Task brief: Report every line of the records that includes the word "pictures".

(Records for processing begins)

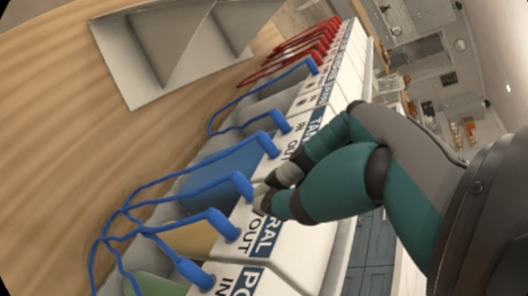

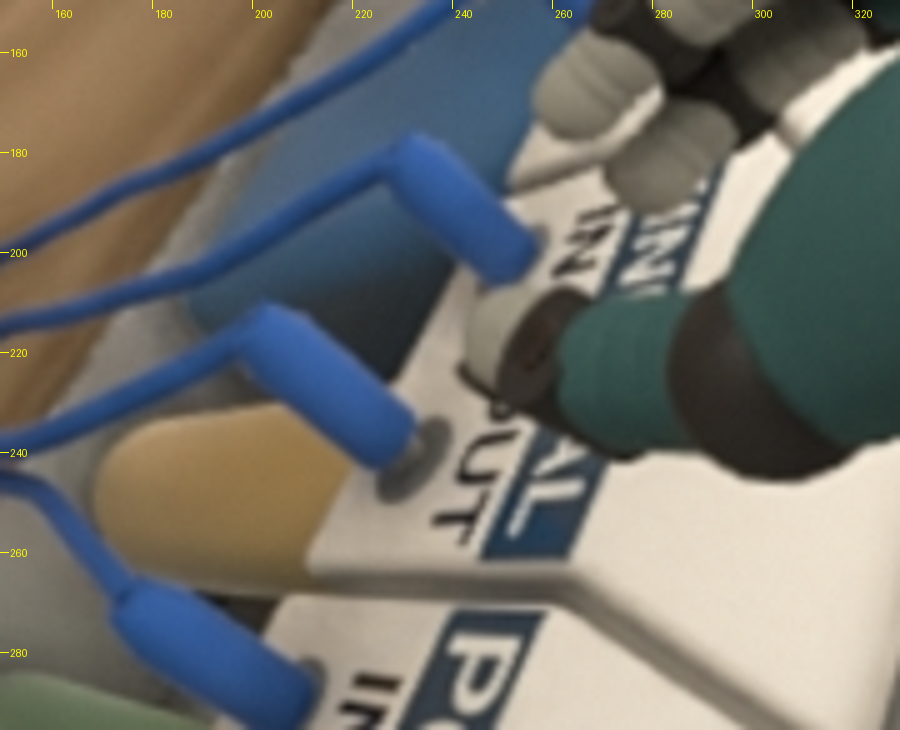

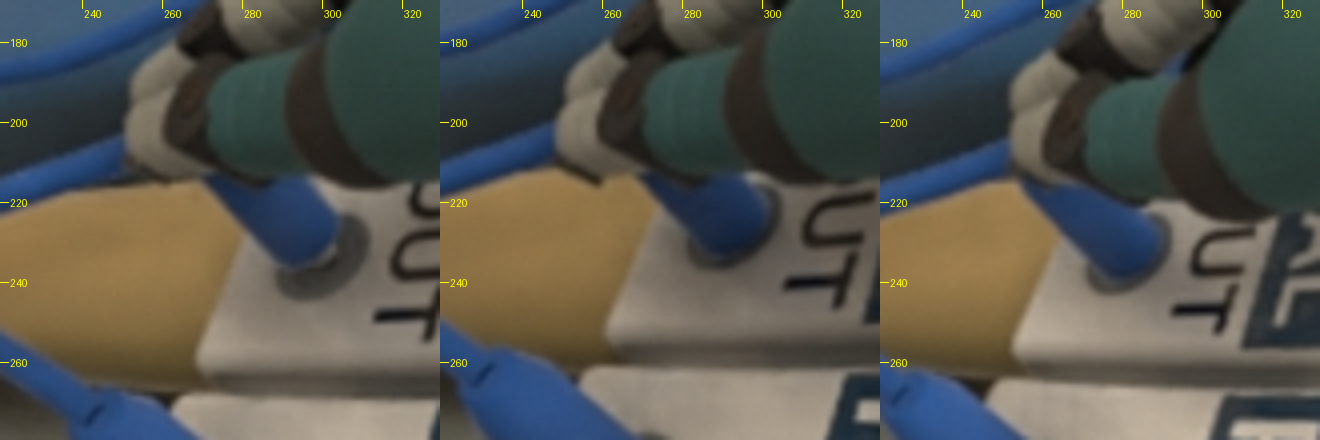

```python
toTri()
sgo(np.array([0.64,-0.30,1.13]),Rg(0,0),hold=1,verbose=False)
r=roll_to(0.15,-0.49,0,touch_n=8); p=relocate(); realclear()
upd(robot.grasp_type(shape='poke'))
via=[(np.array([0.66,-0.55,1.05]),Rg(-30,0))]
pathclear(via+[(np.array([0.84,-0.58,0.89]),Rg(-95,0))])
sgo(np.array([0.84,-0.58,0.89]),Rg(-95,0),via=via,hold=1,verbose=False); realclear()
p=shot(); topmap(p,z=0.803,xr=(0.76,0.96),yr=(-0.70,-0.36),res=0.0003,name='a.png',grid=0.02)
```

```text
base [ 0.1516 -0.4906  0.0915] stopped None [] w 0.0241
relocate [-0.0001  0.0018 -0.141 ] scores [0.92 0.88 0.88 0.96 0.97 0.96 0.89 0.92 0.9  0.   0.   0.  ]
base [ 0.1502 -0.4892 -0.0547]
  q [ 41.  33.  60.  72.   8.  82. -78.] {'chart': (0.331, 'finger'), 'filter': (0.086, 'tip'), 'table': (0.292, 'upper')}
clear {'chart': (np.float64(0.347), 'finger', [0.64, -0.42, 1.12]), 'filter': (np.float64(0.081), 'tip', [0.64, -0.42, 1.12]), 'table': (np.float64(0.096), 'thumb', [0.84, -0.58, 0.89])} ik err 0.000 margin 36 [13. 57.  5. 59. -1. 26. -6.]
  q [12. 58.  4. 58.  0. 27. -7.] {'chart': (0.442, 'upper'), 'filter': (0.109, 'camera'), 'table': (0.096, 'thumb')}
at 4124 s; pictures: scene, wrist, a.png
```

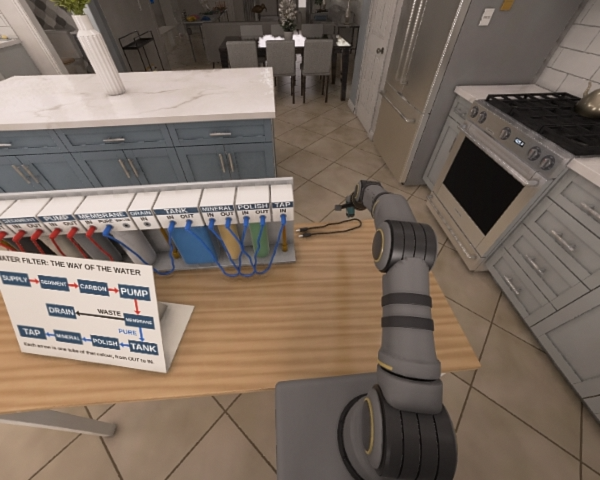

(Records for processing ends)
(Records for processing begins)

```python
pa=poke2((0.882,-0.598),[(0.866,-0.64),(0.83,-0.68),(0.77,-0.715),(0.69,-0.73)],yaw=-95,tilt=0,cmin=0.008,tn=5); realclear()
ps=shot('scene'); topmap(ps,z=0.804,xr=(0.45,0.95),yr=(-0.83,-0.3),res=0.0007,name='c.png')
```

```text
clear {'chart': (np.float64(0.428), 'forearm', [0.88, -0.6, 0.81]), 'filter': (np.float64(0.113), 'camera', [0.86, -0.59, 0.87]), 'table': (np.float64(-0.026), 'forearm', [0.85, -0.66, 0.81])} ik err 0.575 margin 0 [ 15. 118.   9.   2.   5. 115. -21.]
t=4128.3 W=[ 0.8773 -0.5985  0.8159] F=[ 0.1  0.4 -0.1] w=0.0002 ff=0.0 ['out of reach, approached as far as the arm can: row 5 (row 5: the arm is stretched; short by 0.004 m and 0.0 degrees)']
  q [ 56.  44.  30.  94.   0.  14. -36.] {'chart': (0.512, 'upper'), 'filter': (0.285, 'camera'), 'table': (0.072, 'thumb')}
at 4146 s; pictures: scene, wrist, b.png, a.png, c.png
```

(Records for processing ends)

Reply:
at 4124 s; pictures: scene, wrist, a.png
at 4146 s; pictures: scene, wrist, b.png, a.png, c.png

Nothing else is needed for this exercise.